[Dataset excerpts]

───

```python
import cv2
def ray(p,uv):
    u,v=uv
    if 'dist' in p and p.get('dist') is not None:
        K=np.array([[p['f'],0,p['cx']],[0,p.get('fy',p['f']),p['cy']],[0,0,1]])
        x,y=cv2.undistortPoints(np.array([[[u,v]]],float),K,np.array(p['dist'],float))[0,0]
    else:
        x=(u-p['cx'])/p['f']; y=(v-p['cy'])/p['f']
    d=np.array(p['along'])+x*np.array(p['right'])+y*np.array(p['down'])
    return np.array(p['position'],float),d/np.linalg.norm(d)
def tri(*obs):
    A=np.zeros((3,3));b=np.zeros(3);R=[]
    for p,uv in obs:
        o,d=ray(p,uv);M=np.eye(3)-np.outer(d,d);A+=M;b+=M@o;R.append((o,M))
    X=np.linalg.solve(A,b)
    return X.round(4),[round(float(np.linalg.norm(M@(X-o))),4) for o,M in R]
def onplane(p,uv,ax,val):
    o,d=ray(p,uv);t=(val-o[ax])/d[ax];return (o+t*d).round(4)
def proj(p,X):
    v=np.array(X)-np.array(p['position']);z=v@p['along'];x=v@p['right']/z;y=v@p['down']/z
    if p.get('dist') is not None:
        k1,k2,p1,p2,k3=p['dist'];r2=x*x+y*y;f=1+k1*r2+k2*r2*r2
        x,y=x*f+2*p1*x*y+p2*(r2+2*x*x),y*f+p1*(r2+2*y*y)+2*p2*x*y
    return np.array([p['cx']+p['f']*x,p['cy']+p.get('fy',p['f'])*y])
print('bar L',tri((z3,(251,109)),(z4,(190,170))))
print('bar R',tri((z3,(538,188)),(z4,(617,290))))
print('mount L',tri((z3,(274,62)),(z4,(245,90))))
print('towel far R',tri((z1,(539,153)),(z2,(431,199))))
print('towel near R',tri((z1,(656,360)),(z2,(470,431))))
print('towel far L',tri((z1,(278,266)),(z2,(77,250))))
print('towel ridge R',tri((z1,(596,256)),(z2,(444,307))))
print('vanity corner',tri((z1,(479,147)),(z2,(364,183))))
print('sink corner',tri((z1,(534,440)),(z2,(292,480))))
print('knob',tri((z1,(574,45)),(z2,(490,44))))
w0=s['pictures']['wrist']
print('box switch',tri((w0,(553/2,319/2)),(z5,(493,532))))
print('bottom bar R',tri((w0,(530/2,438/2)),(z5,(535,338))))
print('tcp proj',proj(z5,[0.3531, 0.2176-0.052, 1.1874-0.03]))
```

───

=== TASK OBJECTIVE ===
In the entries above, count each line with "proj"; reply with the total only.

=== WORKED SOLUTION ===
2